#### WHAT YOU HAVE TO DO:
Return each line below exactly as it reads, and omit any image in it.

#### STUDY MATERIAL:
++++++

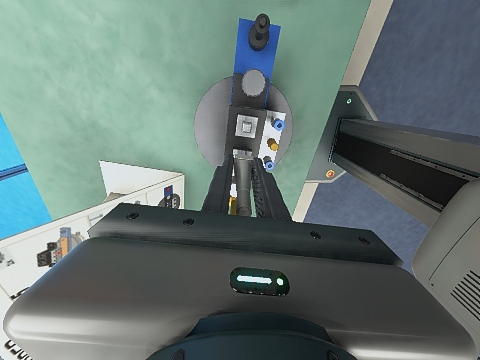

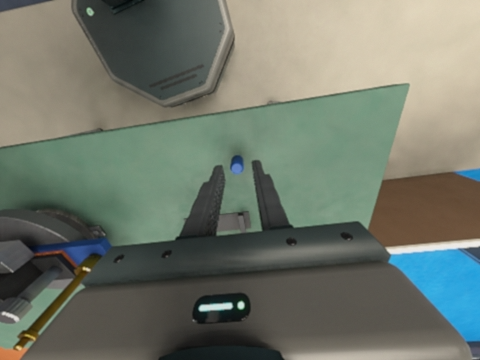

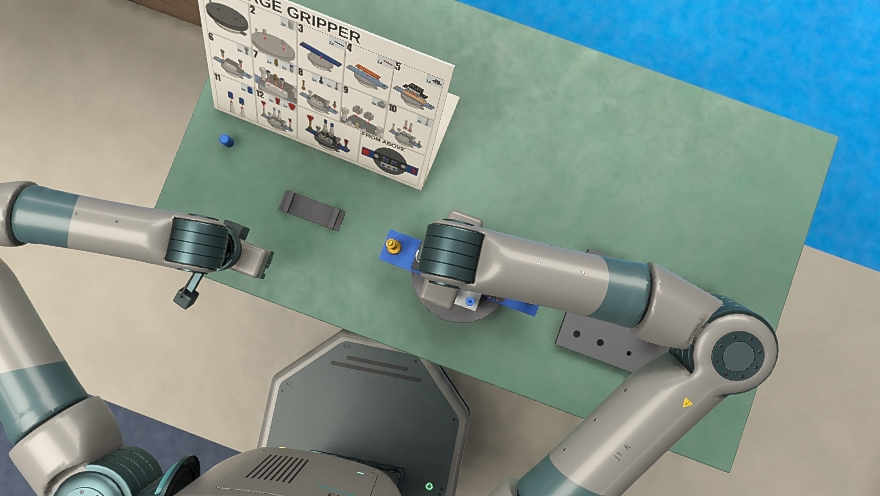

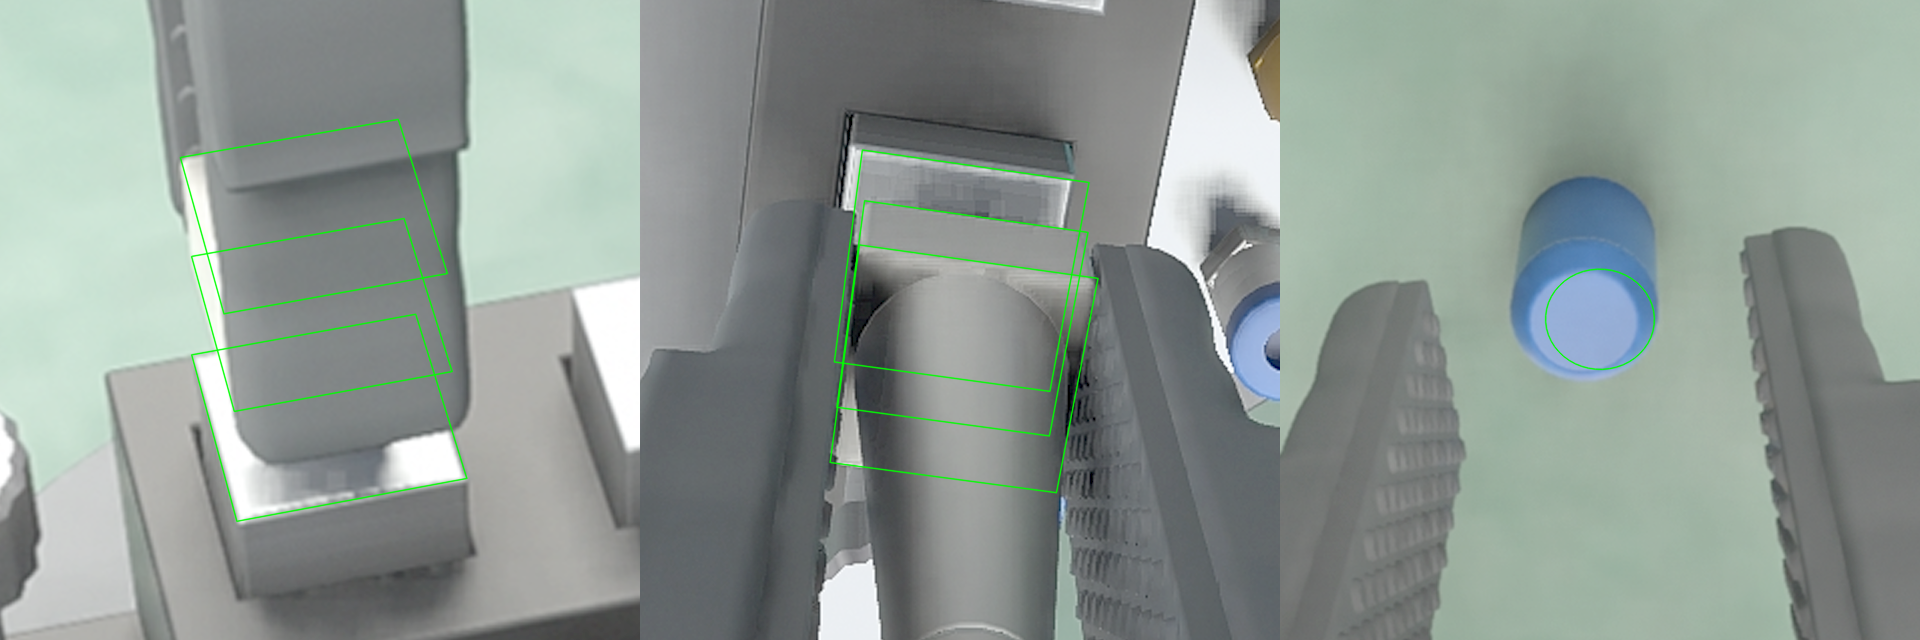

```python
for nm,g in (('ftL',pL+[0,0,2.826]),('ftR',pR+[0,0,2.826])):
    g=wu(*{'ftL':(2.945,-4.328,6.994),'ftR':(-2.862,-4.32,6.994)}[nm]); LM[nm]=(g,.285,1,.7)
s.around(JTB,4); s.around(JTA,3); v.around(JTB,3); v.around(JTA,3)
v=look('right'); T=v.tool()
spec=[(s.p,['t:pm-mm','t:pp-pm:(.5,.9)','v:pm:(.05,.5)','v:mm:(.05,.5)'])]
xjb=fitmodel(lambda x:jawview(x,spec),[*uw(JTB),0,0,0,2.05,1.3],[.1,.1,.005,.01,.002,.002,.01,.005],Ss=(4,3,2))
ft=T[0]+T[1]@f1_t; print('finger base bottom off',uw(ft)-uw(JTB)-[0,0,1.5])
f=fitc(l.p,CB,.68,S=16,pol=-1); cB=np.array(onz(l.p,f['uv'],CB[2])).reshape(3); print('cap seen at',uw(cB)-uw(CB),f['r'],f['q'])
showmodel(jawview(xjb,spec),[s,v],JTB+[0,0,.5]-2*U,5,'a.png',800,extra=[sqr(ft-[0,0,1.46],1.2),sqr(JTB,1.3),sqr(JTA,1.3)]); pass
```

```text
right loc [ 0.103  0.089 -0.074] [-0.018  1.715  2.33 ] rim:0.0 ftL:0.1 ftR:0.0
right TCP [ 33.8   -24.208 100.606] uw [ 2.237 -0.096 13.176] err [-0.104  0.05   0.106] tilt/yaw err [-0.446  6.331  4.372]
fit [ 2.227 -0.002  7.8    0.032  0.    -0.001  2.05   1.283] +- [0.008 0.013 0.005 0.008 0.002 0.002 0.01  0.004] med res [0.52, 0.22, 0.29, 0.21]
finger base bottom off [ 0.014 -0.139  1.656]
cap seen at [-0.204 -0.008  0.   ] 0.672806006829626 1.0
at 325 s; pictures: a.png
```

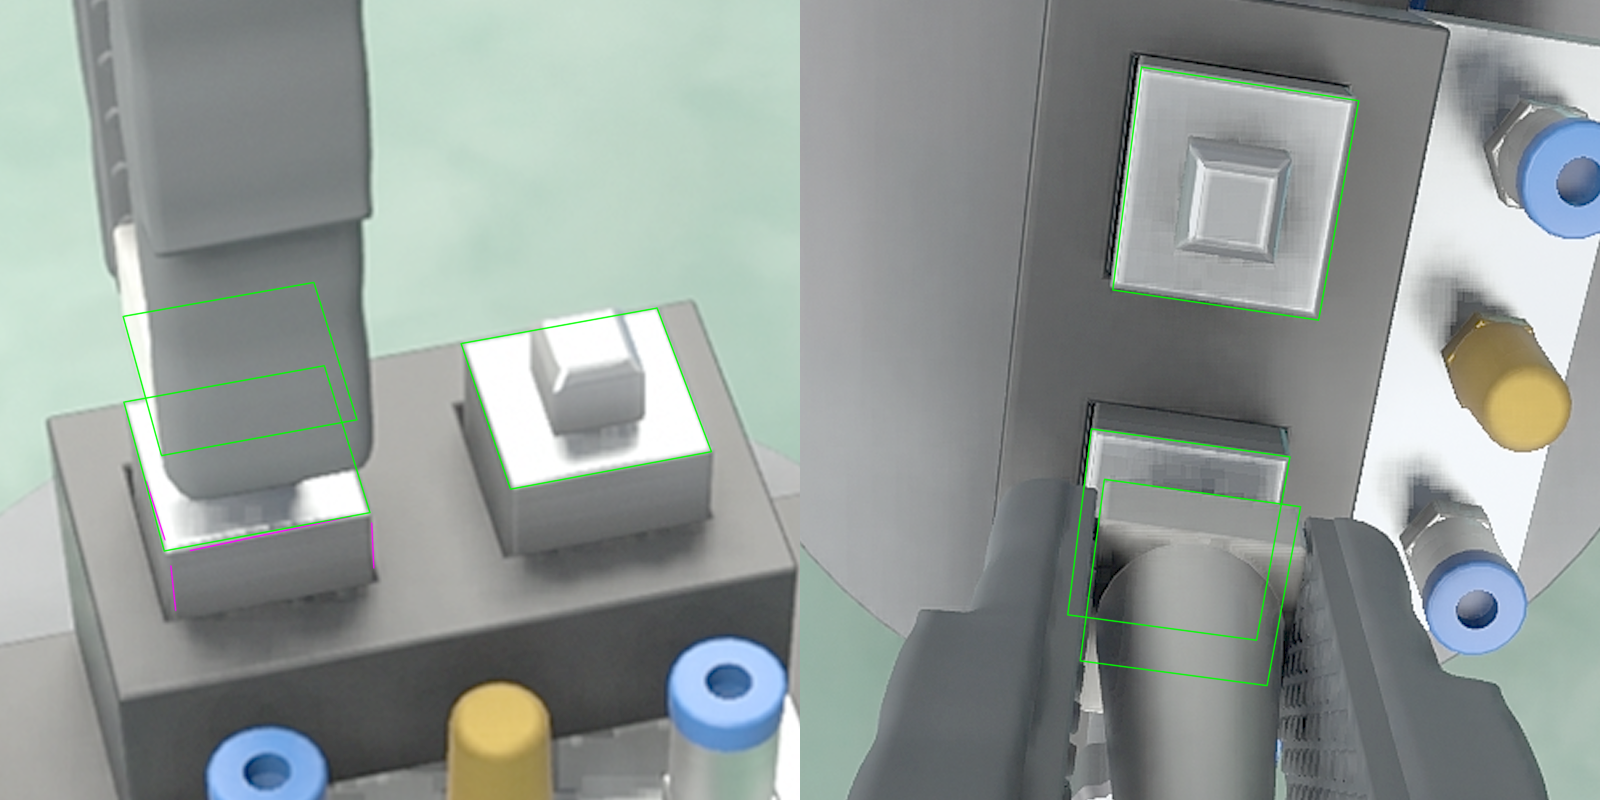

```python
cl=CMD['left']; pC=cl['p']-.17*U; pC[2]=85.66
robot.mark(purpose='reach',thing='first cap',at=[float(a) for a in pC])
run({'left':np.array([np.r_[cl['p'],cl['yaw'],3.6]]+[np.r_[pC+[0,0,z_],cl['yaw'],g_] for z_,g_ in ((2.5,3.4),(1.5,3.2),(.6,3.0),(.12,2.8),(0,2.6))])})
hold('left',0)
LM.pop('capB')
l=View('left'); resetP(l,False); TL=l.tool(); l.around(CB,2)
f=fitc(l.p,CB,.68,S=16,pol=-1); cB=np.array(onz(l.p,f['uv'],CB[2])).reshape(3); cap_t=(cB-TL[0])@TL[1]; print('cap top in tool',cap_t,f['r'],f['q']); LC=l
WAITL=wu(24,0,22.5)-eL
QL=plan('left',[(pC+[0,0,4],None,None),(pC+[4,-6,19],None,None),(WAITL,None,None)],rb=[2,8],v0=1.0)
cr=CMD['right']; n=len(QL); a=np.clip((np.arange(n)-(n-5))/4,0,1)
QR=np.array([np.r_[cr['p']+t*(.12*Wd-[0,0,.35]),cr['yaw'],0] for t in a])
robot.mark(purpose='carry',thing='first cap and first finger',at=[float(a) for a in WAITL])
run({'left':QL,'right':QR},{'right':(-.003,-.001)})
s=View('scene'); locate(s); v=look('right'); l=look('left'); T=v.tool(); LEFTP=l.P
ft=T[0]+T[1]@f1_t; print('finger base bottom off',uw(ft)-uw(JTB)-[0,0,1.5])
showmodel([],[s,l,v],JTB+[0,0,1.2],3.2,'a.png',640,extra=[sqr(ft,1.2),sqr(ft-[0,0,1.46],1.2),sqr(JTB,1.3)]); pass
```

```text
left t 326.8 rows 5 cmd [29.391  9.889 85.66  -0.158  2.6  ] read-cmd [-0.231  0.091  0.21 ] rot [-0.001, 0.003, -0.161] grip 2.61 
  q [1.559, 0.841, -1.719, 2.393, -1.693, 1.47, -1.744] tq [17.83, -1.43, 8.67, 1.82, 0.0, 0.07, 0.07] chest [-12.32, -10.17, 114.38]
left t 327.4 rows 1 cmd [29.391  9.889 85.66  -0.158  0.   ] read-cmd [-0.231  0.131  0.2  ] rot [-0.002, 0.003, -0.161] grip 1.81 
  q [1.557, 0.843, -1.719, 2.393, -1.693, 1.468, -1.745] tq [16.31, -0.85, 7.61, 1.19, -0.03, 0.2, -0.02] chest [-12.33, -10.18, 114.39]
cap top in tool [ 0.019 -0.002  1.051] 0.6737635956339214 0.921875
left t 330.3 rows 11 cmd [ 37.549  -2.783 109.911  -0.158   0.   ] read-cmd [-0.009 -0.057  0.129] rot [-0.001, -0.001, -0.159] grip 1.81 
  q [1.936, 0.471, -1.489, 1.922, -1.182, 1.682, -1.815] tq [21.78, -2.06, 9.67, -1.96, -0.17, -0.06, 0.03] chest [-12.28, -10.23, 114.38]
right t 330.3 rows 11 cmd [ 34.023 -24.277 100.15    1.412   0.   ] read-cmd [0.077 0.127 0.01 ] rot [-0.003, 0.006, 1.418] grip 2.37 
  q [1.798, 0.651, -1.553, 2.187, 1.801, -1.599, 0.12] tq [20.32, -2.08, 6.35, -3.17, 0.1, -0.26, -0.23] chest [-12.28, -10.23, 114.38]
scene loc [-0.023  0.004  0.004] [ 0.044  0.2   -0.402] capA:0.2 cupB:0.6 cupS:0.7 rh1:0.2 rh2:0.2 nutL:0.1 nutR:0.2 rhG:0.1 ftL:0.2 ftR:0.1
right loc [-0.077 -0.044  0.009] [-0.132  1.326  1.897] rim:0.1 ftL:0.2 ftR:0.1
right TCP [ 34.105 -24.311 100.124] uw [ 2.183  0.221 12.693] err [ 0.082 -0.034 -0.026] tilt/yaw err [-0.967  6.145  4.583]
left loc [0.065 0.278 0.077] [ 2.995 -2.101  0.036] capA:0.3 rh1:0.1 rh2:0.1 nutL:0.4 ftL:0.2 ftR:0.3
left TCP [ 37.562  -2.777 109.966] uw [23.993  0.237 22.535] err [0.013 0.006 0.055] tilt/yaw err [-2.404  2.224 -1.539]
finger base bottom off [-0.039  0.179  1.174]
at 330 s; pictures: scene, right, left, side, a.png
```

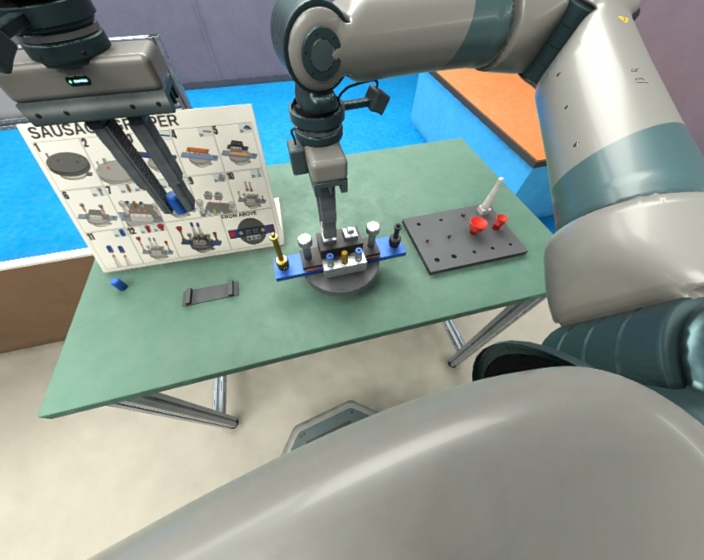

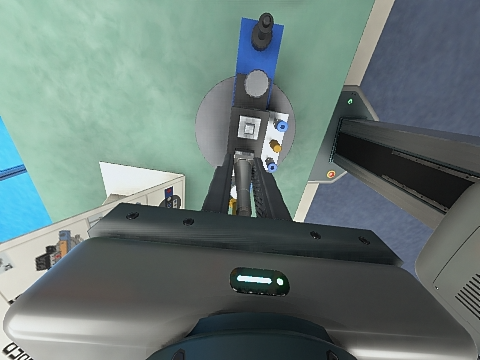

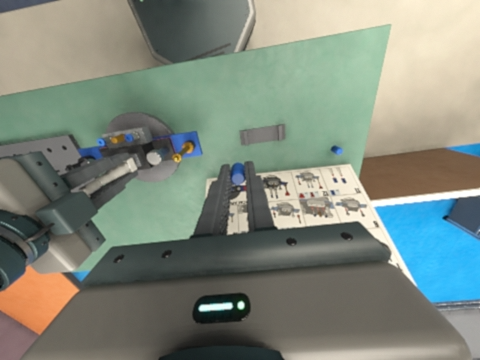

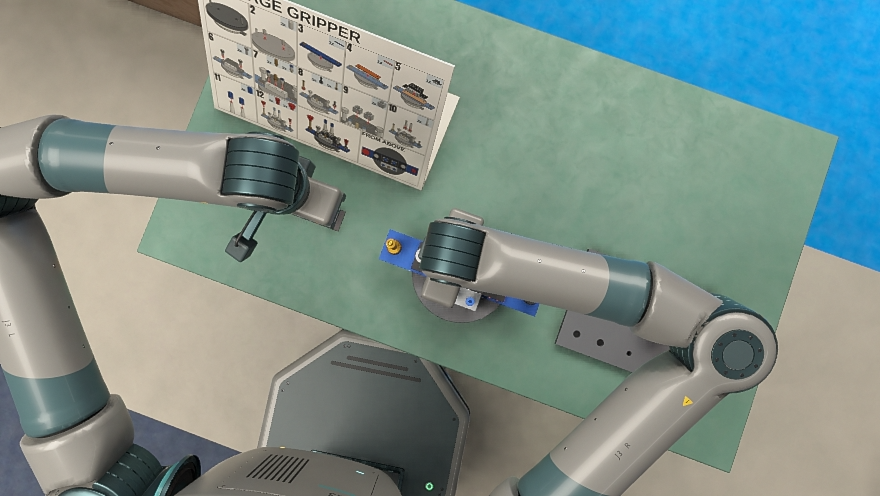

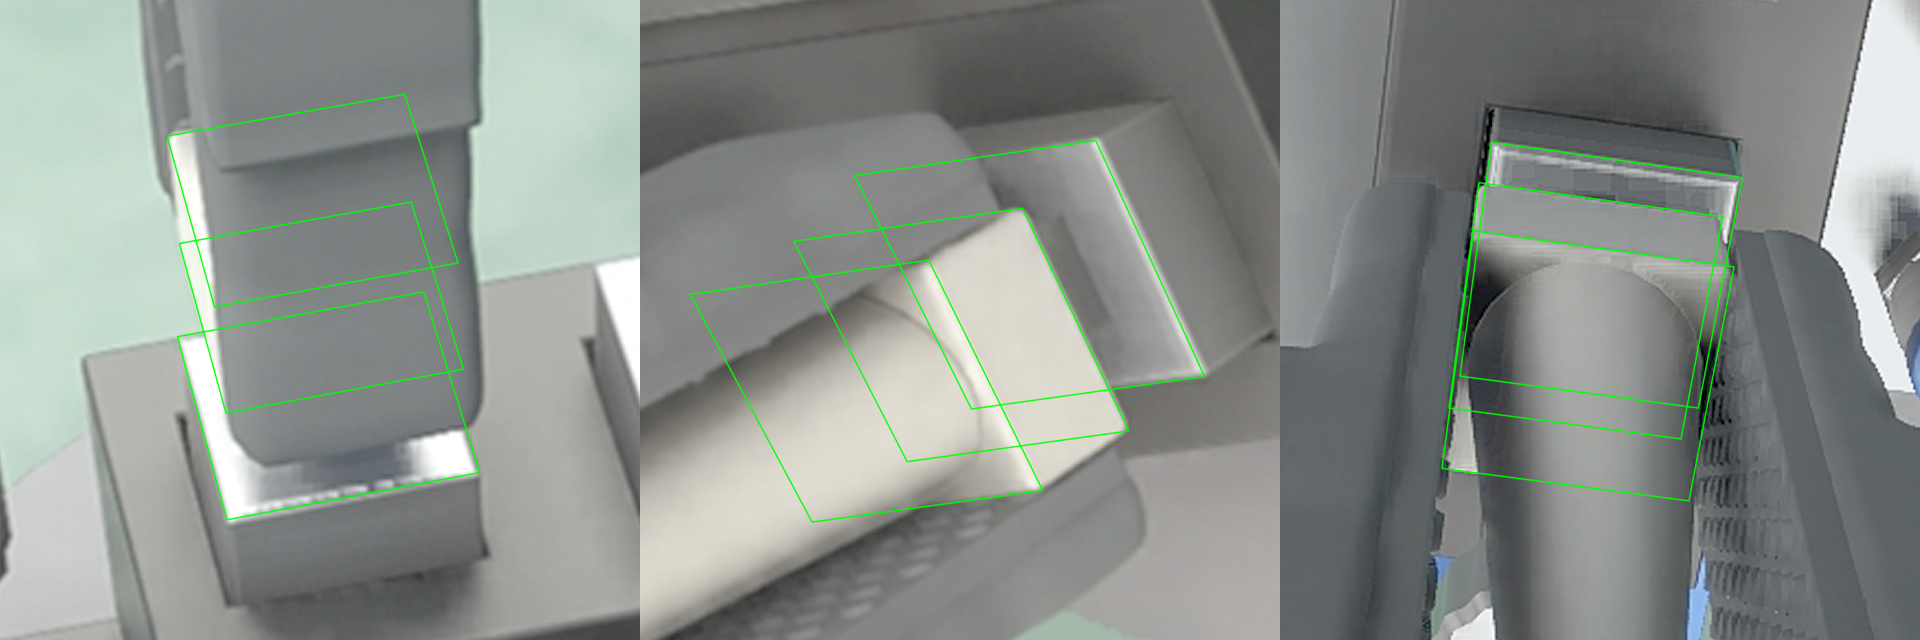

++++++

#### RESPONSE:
```python
for nm,g in (('ftL',pL+[0,0,2.826]),('ftR',pR+[0,0,2.826])):
    g=wu(*{'ftL':(2.945,-4.328,6.994),'ftR':(-2.862,-4.32,6.994)}[nm]); LM[nm]=(g,.285,1,.7)
s.around(JTB,4); s.around(JTA,3); v.around(JTB,3); v.around(JTA,3)
v=look('right'); T=v.tool()
spec=[(s.p,['t:pm-mm','t:pp-pm:(.5,.9)','v:pm:(.05,.5)','v:mm:(.05,.5)'])]
xjb=fitmodel(lambda x:jawview(x,spec),[*uw(JTB),0,0,0,2.05,1.3],[.1,.1,.005,.01,.002,.002,.01,.005],Ss=(4,3,2))
ft=T[0]+T[1]@f1_t; print('finger base bottom off',uw(ft)-uw(JTB)-[0,0,1.5])
f=fitc(l.p,CB,.68,S=16,pol=-1); cB=np.array(onz(l.p,f['uv'],CB[2])).reshape(3); print('cap seen at',uw(cB)-uw(CB),f['r'],f['q'])
showmodel(jawview(xjb,spec),[s,v],JTB+[0,0,.5]-2*U,5,'a.png',800,extra=[sqr(ft-[0,0,1.46],1.2),sqr(JTB,1.3),sqr(JTA,1.3)]); pass
```

```text
right loc [ 0.103  0.089 -0.074] [-0.018  1.715  2.33 ] rim:0.0 ftL:0.1 ftR:0.0
right TCP [ 33.8   -24.208 100.606] uw [ 2.237 -0.096 13.176] err [-0.104  0.05   0.106] tilt/yaw err [-0.446  6.331  4.372]
fit [ 2.227 -0.002  7.8    0.032  0.    -0.001  2.05   1.283] +- [0.008 0.013 0.005 0.008 0.002 0.002 0.01  0.004] med res [0.52, 0.22, 0.29, 0.21]
finger base bottom off [ 0.014 -0.139  1.656]
cap seen at [-0.204 -0.008  0.   ] 0.672806006829626 1.0
at 325 s; pictures: a.png
```


```python
cl=CMD['left']; pC=cl['p']-.17*U; pC[2]=85.66
robot.mark(purpose='reach',thing='first cap',at=[float(a) for a in pC])
run({'left':np.array([np.r_[cl['p'],cl['yaw'],3.6]]+[np.r_[pC+[0,0,z_],cl['yaw'],g_] for z_,g_ in ((2.5,3.4),(1.5,3.2),(.6,3.0),(.12,2.8),(0,2.6))])})
hold('left',0)
LM.pop('capB')
l=View('left'); resetP(l,False); TL=l.tool(); l.around(CB,2)
f=fitc(l.p,CB,.68,S=16,pol=-1); cB=np.array(onz(l.p,f['uv'],CB[2])).reshape(3); cap_t=(cB-TL[0])@TL[1]; print('cap top in tool',cap_t,f['r'],f['q']); LC=l
WAITL=wu(24,0,22.5)-eL
QL=plan('left',[(pC+[0,0,4],None,None),(pC+[4,-6,19],None,None),(WAITL,None,None)],rb=[2,8],v0=1.0)
cr=CMD['right']; n=len(QL); a=np.clip((np.arange(n)-(n-5))/4,0,1)
QR=np.array([np.r_[cr['p']+t*(.12*Wd-[0,0,.35]),cr['yaw'],0] for t in a])
robot.mark(purpose='carry',thing='first cap and first finger',at=[float(a) for a in WAITL])
run({'left':QL,'right':QR},{'right':(-.003,-.001)})
s=View('scene'); locate(s); v=look('right'); l=look('left'); T=v.tool(); LEFTP=l.P
ft=T[0]+T[1]@f1_t; print('finger base bottom off',uw(ft)-uw(JTB)-[0,0,1.5])
showmodel([],[s,l,v],JTB+[0,0,1.2],3.2,'a.png',640,extra=[sqr(ft,1.2),sqr(ft-[0,0,1.46],1.2),sqr(JTB,1.3)]); pass
```

```text
left t 326.8 rows 5 cmd [29.391  9.889 85.66  -0.158  2.6  ] read-cmd [-0.231  0.091  0.21 ] rot [-0.001, 0.003, -0.161] grip 2.61 
  q [1.559, 0.841, -1.719, 2.393, -1.693, 1.47, -1.744] tq [17.83, -1.43, 8.67, 1.82, 0.0, 0.07, 0.07] chest [-12.32, -10.17, 114.38]
left t 327.4 rows 1 cmd [29.391  9.889 85.66  -0.158  0.   ] read-cmd [-0.231  0.131  0.2  ] rot [-0.002, 0.003, -0.161] grip 1.81 
  q [1.557, 0.843, -1.719, 2.393, -1.693, 1.468, -1.745] tq [16.31, -0.85, 7.61, 1.19, -0.03, 0.2, -0.02] chest [-12.33, -10.18, 114.39]
cap top in tool [ 0.019 -0.002  1.051] 0.6737635956339214 0.921875
left t 330.3 rows 11 cmd [ 37.549  -2.783 109.911  -0.158   0.   ] read-cmd [-0.009 -0.057  0.129] rot [-0.001, -0.001, -0.159] grip 1.81 
  q [1.936, 0.471, -1.489, 1.922, -1.182, 1.682, -1.815] tq [21.78, -2.06, 9.67, -1.96, -0.17, -0.06, 0.03] chest [-12.28, -10.23, 114.38]
right t 330.3 rows 11 cmd [ 34.023 -24.277 100.15    1.412   0.   ] read-cmd [0.077 0.127 0.01 ] rot [-0.003, 0.006, 1.418] grip 2.37 
  q [1.798, 0.651, -1.553, 2.187, 1.801, -1.599, 0.12] tq [20.32, -2.08, 6.35, -3.17, 0.1, -0.26, -0.23] chest [-12.28, -10.23, 114.38]
scene loc [-0.023  0.004  0.004] [ 0.044  0.2   -0.402] capA:0.2 cupB:0.6 cupS:0.7 rh1:0.2 rh2:0.2 nutL:0.1 nutR:0.2 rhG:0.1 ftL:0.2 ftR:0.1
right loc [-0.077 -0.044  0.009] [-0.132  1.326  1.897] rim:0.1 ftL:0.2 ftR:0.1
right TCP [ 34.105 -24.311 100.124] uw [ 2.183  0.221 12.693] err [ 0.082 -0.034 -0.026] tilt/yaw err [-0.967  6.145  4.583]
left loc [0.065 0.278 0.077] [ 2.995 -2.101  0.036] capA:0.3 rh1:0.1 rh2:0.1 nutL:0.4 ftL:0.2 ftR:0.3
left TCP [ 37.562  -2.777 109.966] uw [23.993  0.237 22.535] err [0.013 0.006 0.055] tilt/yaw err [-2.404  2.224 -1.539]
finger base bottom off [-0.039  0.179  1.174]
at 330 s; pictures: scene, right, left, side, a.png
```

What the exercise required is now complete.